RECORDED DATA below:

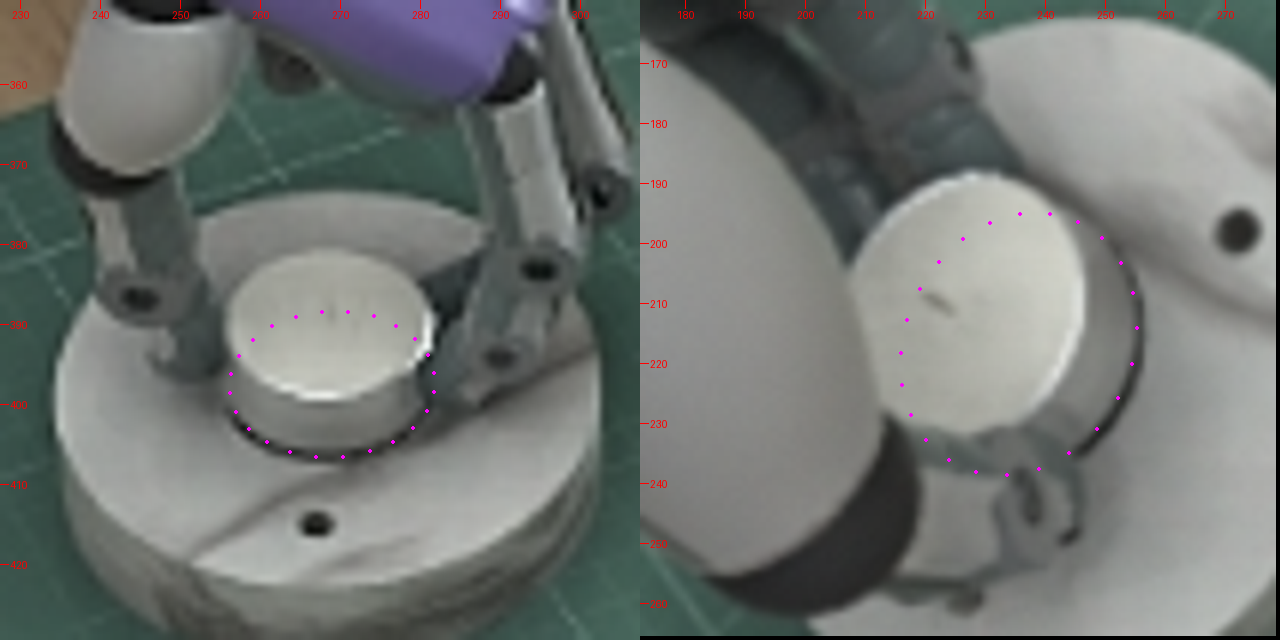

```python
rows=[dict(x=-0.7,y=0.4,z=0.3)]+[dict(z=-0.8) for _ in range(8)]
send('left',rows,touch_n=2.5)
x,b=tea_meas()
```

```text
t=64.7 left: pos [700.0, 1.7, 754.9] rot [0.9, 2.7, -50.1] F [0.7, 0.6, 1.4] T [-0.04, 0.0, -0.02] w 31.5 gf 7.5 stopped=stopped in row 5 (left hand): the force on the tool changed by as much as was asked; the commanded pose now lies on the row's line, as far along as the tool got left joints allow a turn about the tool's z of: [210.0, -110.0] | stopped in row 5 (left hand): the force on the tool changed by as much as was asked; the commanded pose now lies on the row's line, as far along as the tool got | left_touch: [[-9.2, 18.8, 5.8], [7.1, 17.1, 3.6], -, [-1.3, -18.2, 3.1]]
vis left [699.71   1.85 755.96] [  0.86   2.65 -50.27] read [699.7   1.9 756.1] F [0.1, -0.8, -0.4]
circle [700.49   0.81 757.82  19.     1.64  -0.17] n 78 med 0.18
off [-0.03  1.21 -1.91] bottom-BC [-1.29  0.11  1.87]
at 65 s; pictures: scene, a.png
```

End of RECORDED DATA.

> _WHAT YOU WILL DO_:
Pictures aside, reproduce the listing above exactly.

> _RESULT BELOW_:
```python
rows=[dict(x=-0.7,y=0.4,z=0.3)]+[dict(z=-0.8) for _ in range(8)]
send('left',rows,touch_n=2.5)
x,b=tea_meas()
```

```text
t=64.7 left: pos [700.0, 1.7, 754.9] rot [0.9, 2.7, -50.1] F [0.7, 0.6, 1.4] T [-0.04, 0.0, -0.02] w 31.5 gf 7.5 stopped=stopped in row 5 (left hand): the force on the tool changed by as much as was asked; the commanded pose now lies on the row's line, as far along as the tool got left joints allow a turn about the tool's z of: [210.0, -110.0] | stopped in row 5 (left hand): the force on the tool changed by as much as was asked; the commanded pose now lies on the row's line, as far along as the tool got | left_touch: [[-9.2, 18.8, 5.8], [7.1, 17.1, 3.6], -, [-1.3, -18.2, 3.1]]
vis left [699.71   1.85 755.96] [  0.86   2.65 -50.27] read [699.7   1.9 756.1] F [0.1, -0.8, -0.4]
circle [700.49   0.81 757.82  19.     1.64  -0.17] n 78 med 0.18
off [-0.03  1.21 -1.91] bottom-BC [-1.29  0.11  1.87]
at 65 s; pictures: scene, a.png
```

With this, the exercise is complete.